そう単純な話ではなさそうだが、割安ではない圏内にいきそう。
また、別の見方としてバルチック海運指数というドライカーゴ船(バラ積み船)の運賃の総合指数から見ると
2021年に高かった運賃も2022年1月半ばに入って安くなってきて落ち着いてきたかと思いきやこのところまた上がっている。
運賃が上がるイコール収益が増えるという単純な図式である。
全体の開運市況についてパッと調べたい場合は日本郵船がサイト内で市況データ を更新してくれていて、これがわかりやすい。
見てもらうとわかるのだが、2021年内に中国から欧州に運ぶ定期船の値段が1500円くらいから6000円台までおよそ4倍近く上がっているのである。
これは欧州の人が払う荷代になるのだと思うが、他も2~3倍程度には上がっていてさらに2022年3月現在インフレも懸念されているし、食品の価格と原油価格も上がっている。
べらぼうに高くなる生活コストである。なかなか凄まじい。
海運に関する話
海運関連の面白い話はコンテナ物語という本に載っているが、そこにも日本郵船や三井商船が出てきている。
いわく、アメリカのマトソン海運が日本の港でのコンテナの導入を手伝うがノウハウがわかると同時に、組んでいた三井商船側が自分たちでやれるとさっさとマトソン海運を切ってしまったとのこと(1970年台初頭の話)
こういう話なんかは、ちょっと前の日本が中国から技術を盗まれるぞと大騒ぎしていた話と被る。
ノウハウだけ欲しいのはもちろんどこもおんなじで、世の中パクりパクられで良くなっていくのだと納得してしまった。

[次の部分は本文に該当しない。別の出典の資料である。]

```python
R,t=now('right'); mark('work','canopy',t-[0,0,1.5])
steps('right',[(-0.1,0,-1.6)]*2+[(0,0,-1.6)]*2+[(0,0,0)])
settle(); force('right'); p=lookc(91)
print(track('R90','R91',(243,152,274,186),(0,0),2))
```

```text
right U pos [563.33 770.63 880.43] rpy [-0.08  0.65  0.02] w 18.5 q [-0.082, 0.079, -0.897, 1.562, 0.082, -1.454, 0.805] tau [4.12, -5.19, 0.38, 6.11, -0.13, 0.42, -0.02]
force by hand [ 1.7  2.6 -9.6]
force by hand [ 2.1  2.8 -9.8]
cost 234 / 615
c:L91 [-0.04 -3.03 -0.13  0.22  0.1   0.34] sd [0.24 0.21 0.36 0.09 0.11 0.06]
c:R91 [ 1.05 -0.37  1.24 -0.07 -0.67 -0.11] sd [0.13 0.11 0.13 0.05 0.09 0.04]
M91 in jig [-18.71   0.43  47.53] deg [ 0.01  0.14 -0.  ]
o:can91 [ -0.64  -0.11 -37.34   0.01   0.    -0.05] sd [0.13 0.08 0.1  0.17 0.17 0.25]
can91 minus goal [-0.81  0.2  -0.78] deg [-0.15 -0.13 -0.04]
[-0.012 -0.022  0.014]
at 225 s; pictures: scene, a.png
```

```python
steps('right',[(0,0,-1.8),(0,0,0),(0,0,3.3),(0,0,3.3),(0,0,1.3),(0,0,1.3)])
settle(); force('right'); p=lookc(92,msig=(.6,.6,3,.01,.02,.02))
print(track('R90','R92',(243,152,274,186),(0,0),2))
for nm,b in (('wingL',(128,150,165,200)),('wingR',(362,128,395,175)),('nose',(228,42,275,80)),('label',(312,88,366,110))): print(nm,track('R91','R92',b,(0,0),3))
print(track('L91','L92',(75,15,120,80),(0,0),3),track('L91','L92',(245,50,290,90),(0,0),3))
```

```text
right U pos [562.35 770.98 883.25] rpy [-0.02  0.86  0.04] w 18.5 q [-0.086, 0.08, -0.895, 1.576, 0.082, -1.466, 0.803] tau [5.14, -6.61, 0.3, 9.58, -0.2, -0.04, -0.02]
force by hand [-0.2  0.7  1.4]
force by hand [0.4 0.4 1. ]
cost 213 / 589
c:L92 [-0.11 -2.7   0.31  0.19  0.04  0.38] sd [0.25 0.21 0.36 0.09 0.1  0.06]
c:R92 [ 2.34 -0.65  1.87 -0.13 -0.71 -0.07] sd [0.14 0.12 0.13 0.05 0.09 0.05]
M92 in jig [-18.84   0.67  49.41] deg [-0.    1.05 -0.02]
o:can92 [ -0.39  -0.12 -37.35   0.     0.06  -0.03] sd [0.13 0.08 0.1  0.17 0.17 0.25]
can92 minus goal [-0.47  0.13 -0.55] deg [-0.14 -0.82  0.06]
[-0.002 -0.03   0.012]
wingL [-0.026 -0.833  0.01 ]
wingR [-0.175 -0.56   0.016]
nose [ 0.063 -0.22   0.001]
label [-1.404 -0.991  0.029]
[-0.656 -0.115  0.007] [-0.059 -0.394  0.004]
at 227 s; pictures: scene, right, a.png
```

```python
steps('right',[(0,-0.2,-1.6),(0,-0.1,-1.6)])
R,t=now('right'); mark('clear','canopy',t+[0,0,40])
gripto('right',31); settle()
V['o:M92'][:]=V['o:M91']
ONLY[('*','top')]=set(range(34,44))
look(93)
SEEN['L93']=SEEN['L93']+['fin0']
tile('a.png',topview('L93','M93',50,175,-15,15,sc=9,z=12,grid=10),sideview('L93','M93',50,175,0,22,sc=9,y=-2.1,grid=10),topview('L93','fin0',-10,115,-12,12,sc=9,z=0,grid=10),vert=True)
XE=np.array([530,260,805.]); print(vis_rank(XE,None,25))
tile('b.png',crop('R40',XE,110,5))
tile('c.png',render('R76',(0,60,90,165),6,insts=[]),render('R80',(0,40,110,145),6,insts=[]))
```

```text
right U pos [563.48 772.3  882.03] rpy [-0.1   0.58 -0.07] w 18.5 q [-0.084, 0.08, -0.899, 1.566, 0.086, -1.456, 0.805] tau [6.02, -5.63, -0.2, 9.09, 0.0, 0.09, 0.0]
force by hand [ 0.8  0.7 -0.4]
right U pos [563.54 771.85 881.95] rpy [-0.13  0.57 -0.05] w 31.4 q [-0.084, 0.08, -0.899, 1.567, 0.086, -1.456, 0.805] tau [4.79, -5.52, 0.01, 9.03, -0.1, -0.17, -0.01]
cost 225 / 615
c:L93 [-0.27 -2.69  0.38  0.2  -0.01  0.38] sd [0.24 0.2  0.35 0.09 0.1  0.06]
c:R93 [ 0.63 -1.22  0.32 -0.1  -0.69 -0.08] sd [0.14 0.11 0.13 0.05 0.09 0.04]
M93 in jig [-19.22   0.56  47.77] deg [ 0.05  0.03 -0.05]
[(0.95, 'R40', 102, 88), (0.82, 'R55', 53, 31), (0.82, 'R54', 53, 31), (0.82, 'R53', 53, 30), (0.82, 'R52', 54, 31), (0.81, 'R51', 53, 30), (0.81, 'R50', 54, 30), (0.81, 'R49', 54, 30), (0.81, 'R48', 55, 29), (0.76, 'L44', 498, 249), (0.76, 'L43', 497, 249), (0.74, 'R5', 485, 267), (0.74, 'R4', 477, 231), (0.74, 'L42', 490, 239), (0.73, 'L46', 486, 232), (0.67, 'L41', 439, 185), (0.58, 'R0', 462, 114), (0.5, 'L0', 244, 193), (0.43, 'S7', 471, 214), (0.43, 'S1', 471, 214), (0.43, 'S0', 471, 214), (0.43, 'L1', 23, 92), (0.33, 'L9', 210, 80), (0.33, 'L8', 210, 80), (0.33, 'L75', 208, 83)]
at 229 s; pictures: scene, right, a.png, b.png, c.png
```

コンテナ自体のイノベーションに関してもとても面白いのでおすすめ本である。
海運の市況についてもわかりやすくて、景気の加熱と共にコンテナ船が不足して運賃が上がる。船があれば儲かるので船を作る。
海運業界の皆が同じように考えているので、船が造られすぎて余る。船が余ると、運賃が安くなってでも荷物を運んだ方が動かさないでいるよりまだマシなので運賃が下がる。
こういう構造がコンテナ船が生まれてすぐに出現している。今現在も、この構造は変わっていないように思う。
2022年9月現在の話
日本郵船の社長が海運市況のリセッションについて取材に答えた記事 などがあるように、やはり海運は運賃・原油価格等でかなり状況が上下しやすい業種であるように思う。
いつかは運賃が下がったりして好況が終わるということは考えていた。そういうわけで私自身は郵船の株はもう利確してしまっている。
今からエントリーしようとしている人は、PERの低さにだけ目を向けないようにしてどれくらいまでこの利益が出せるかを考えて買った方が良いように思う。2022年の夏までこの状況が続くと思っていなかったので私自身先を読む目があるわけではないが、下がる時は一気に下がるように感じられる。